Repression in der Türkei: Die Filmemacherin Kudret Güneş ist festgenommen worden
Bei Ankunft am Flughafen Ankara ist die Regisseurin und Autorin festgesetzt worden. In einem Comic hatte sie von einer Zwangsheirat erzählt.
Es wirkt wie eine Szene aus einem ihrer Filme: Eine kurdische Frau landet am Flughafen von Ankara – und wird festgenommen. Nicht wegen einer Straftat, sondern wegen eines Comics. Kurz darauf folgt ein Ausreiseverbot. Seither steht sie unter Hausarrest. Die 69-jährige Kudret Güneş ist französisch-kurdische Regisseurin, Autorin und Feministin und erzählt seit Jahrzehnten Geschichten über widerständige Frauen. Am 27. Mai ist sie selbst zur Protagonistin eines Justizdramas geworden.
Die Anklage lautet auf „Propaganda für eine terroristische Organisation“. Gemeint ist die PKK. Grundlage sind unter anderem einige alte Facebook-Beiträge und ihre Graphic Novel „La Liberté dans le sang“ („Freiheit im Blut“). Das Buch erzählt die Geschichte einer jungen Kurdin, die eine Zwangsheirat überlebt, inhaftiert wird, flieht, sich dem Widerstand anschließt und schließlich in die Gewalt des IS in Shingal (Irak) gerät. Es ist eine Erzählung über Flucht, Unterdrückung, Überleben – und über weibliche Selbstermächtigung.
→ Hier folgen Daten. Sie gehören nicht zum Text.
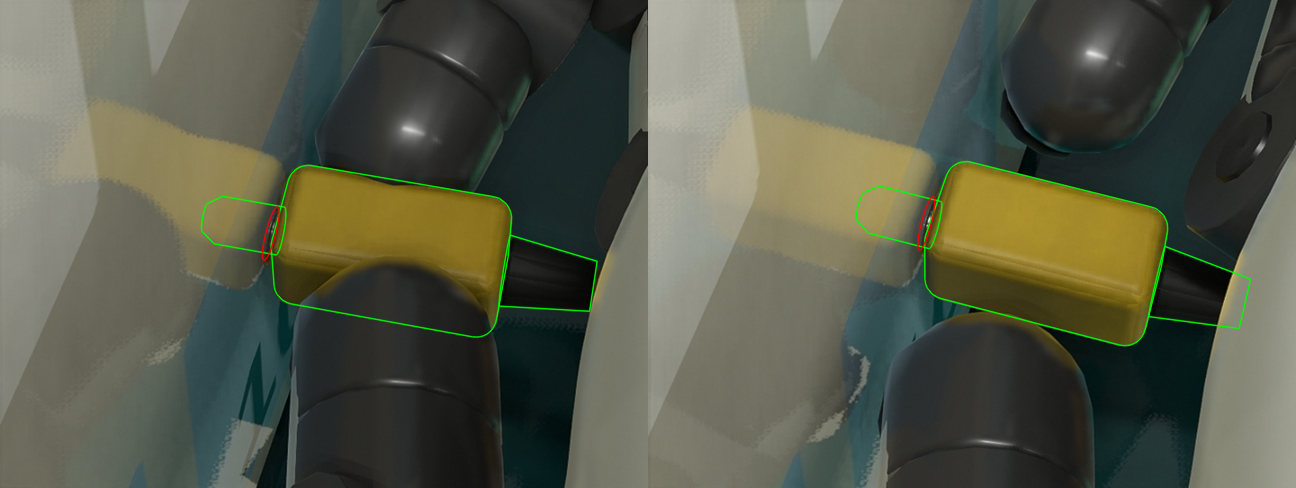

Die Hauptfigur basiert teils auf familiären Erfahrungen, etwa der Geschichte ihrer Schwester, die einst zur Ehe gezwungen wurde. Weitere Episoden beruhen auf realen Berichten von gefangenen Frauen, überlebenden Jesidinnen oder Kämpferinnen in Kobanê. Die künstlerische Verwebung aus Fiktion und dokumentierter Realität ist dabei kein Zufall – sie zieht sich wie ein roter Faden durch Güneş’ gesamtes Werk.
Geboren in der Türkei, lebt sie seit 1982 in Frankreich. Dorthin kam sie mit einem türkisch-französischen Stipendium. In Frankreich etablierte sie sich als Autorin und Regisseurin: „Leyla Zana – le cri au-delà de la voix étouffée“, ein Film über die kurdische Abgeordnete, wurde mehrfach ausgezeichnet. Güneş Drehbücher, oft zwischen Migration, Geschlechterrollen und Kriegstraumata verortet, kreisen um junge Frauen, die zwischen Tradition und Realität nach Handlungsspielräumen suchen – in kurdischen Dörfern wie in französischen Vorstädten.
Ihr Fernseh-Drehbuch Alev – über eine junge Kurdin, die in Frankreich in eine arrangierte Ehe mit einem homosexuellen Mann gedrängt wird – brachte ihr wichtige Anerkennung: 2003 erhielt sie dafür den Spezialpreis der Jury beim FIPA-Festival für das beste Drehbuch, zudem eine Förderzusage vom französischen CNC, und 2004 wurde das Projekt beim Festival in Montpellier unter die 14 besten Stoffe gewählt. Eine Realisierung blieb aus – aus Angst vor möglicher politischer Vereinnahmung.
Auch Güneş' jüngstes Drehbuch erzählt von einem kurdischen Mädchen, das in einem umkämpften Grenzgebiet eine Bombe für ein Spielzeug hält – und so in die Gewalt des Konflikts zwischen Armee und Milizen gerät. Das Projekt wurde 2024 in die Auswahl des Mittelmeer-Filmfestivals aufgenommen – erneut gelobt, doch erneut nicht produziert. Aus Angst, wie es hieß, vor politischer Instrumentalisierung.
Dass ihre Geschichten heute kriminalisiert werden, ist kein Zufall. Es ist Teil eines größeren Musters: der Repression gegen kurdische Stimmen, feministische Positionen und künstlerische Ausdrucksformen, die sich nicht vereinnahmen lassen. In Frankreich wurde „La Liberté dans le sang“ aus über 130 Einreichungen unter die fünfzehn besten Graphic Novels eines nationalen Wettbewerbs gewählt. In der Türkei dagegen gilt dasselbe Werk als staatsfeindlich.
Der Hausarrest in Ankara erlaubt ihr derzeit keine künstlerische Bewegung. Kudret Güneş macht keine Politik im klassischen Sinn. Aber sie erzählt Geschichten, die gefährlich sind – für ein System, das Angst hat vor Frauen, die sich nicht zum Schweigen bringen lassen.